At later stages of degeneration, ON responses continued to deteriorate. While LBP continued to protect the ON pathway, such a protective effect seemed to target the ON-OFF class (Figs. 9B, 9D). During these stages, when separating ON response from OFF response in the ON-OFF population, improvement of the OFF response was greater than that of the ON response. In both rd10 and rd1 retinas, iGluR expression in the dendrites of OFF bipolar cells increases.^12,56 Accordingly, provided that the expression of iGluRs has increased even more in LBP-treated rd1 retinas, we would expect a greater enhancement for OFF responses. Another interesting finding is that although OFF responses were improved in both OFF and ON-OFF RGCs, those in ON-OFF cells seemed greater. Given that alterations to the ON-OFF class require changes of transmission in the IPL, it is possible that LBP slowed down the physiological conversion from multistratified to monostratified cells due to interruptions within developmental processes, subsequently increasing the ON-OFF population to a greater extent than other classes. Indeed, the change in stratification of RGCs in the rd1 retina has been documented.⁵⁷ Another possibility is that there may be a specific modulation of iGluRs on ON-OFF cells. In cultured cortical neurons, LBP increased the expression of N-methyl-D-aspartate (NMDA) receptor subunit NR2A while inhibited that of NR2B,⁴⁴ leading to a neuroprotective effect in the ischemic injury. In the retina, NMDA receptors are known to be expressed on RGCs with different distributions in varied classes.^58–60 Furthermore, during development, both NR2A and NR2B receptors are expressed on several RGC classes and regulate their development and maturity.⁶⁰ In the adult retina, NR2B is downregulated, while NR2A remains dominant. Therefore, the dysregulation of NR2B in the rd1 retina may be attributed to its reduced activity; LBP restores this regulation, and thereby alters the intensities of ON and OFF responses differentially.
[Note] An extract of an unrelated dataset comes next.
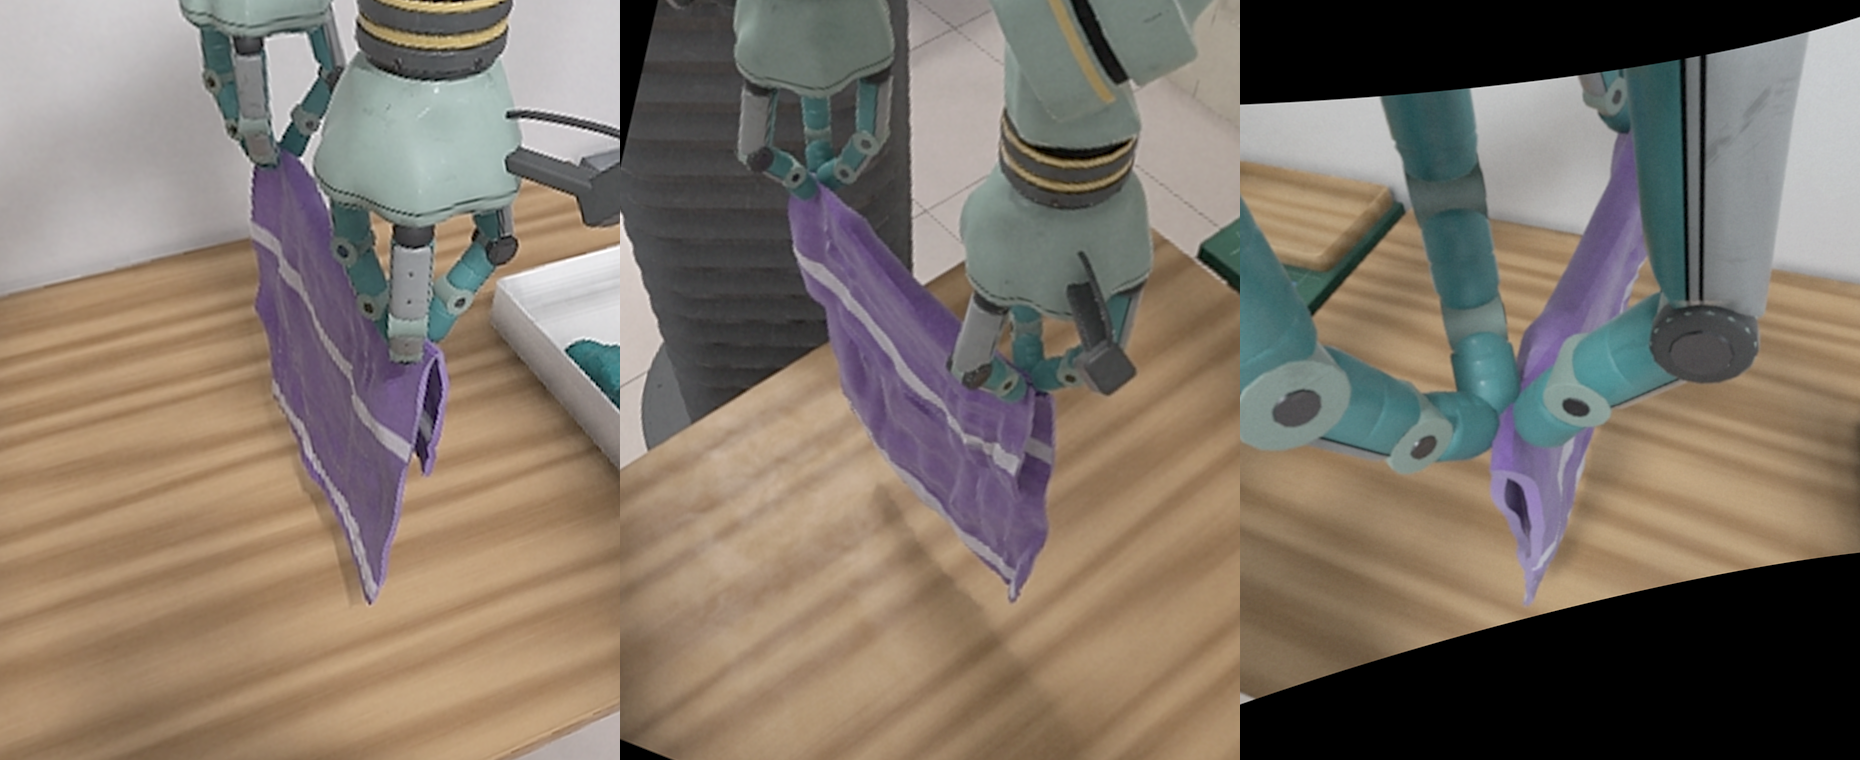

In conclusion, in a photoreceptor fast-degenerating mouse model (rd1), LBP greatly improves visual processing at multiple stages of information transmission. This involves a series of protections on: (1) the morphology of photoreceptors (including rods, cones, and their terminals) and rod bipolar cells at the first and the second stages of visual processing, respectively; (2) the function of the above-mentioned cell types, as evidenced by their ERG responses; (3) the function of RGCs at the third stage of visual processing, as assessed by MEA recording; and (4) perhaps the function of higher brain centers as suggested by enhanced visual behavior. Therefore, the multifaceted protections offered by LBP may extend the time window for RP treatment with more invasive approaches, such as retinoprosthesis.